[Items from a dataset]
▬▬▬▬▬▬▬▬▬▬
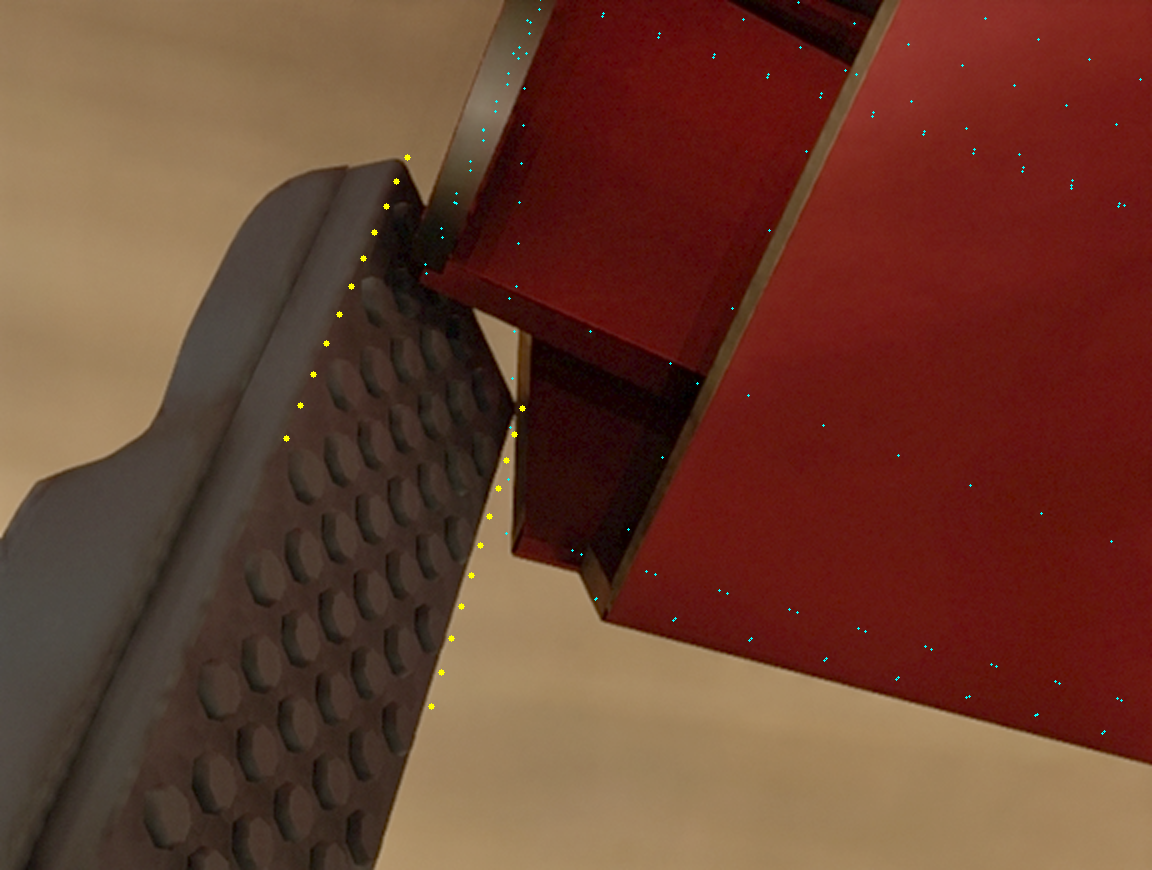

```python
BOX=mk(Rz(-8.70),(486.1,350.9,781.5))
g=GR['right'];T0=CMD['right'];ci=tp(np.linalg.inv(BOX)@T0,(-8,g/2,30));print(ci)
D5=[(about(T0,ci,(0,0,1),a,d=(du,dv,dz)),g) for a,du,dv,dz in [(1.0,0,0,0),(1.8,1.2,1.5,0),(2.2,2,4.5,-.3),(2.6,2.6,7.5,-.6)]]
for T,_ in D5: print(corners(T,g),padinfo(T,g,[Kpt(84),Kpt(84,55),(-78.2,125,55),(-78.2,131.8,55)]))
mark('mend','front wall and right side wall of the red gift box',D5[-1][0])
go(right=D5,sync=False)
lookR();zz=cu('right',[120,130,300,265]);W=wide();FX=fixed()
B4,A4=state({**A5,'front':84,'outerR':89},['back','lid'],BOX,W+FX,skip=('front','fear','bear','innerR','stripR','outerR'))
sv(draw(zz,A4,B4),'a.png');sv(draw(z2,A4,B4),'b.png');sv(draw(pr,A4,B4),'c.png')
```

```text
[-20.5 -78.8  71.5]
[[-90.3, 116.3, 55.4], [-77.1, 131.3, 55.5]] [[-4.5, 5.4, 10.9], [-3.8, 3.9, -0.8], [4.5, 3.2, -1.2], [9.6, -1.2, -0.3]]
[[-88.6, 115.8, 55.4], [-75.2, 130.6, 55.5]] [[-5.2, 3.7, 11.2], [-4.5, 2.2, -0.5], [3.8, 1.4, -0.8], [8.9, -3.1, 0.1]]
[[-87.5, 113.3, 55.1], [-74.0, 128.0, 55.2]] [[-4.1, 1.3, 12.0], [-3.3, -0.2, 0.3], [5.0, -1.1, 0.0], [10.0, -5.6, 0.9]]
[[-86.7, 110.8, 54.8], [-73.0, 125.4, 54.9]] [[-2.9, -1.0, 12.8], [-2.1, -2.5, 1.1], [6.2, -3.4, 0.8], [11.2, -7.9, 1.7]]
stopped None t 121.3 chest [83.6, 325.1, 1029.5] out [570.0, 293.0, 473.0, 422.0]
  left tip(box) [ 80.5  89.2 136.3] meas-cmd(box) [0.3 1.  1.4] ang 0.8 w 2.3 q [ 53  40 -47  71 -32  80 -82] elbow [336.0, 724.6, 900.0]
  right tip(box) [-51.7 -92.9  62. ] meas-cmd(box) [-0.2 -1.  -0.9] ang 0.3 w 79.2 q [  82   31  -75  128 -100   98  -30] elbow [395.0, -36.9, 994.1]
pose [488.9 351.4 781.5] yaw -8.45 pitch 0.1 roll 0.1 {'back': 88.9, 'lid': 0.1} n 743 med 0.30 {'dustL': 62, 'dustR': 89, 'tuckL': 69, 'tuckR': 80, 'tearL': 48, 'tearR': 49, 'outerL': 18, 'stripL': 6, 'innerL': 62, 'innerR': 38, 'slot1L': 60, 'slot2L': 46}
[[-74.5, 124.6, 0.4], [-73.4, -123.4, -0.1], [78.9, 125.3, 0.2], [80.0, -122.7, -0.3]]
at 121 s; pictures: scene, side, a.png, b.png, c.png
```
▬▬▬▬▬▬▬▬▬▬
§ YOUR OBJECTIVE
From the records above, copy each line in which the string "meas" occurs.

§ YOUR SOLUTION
  left tip(box) [ 80.5  89.2 136.3] meas-cmd(box) [0.3 1.  1.4] ang 0.8 w 2.3 q [ 53  40 -47  71 -32  80 -82] elbow [336.0, 724.6, 900.0]
  right tip(box) [-51.7 -92.9  62. ] meas-cmd(box) [-0.2 -1.  -0.9] ang 0.3 w 79.2 q [  82   31  -75  128 -100   98  -30] elbow [395.0, -36.9, 994.1]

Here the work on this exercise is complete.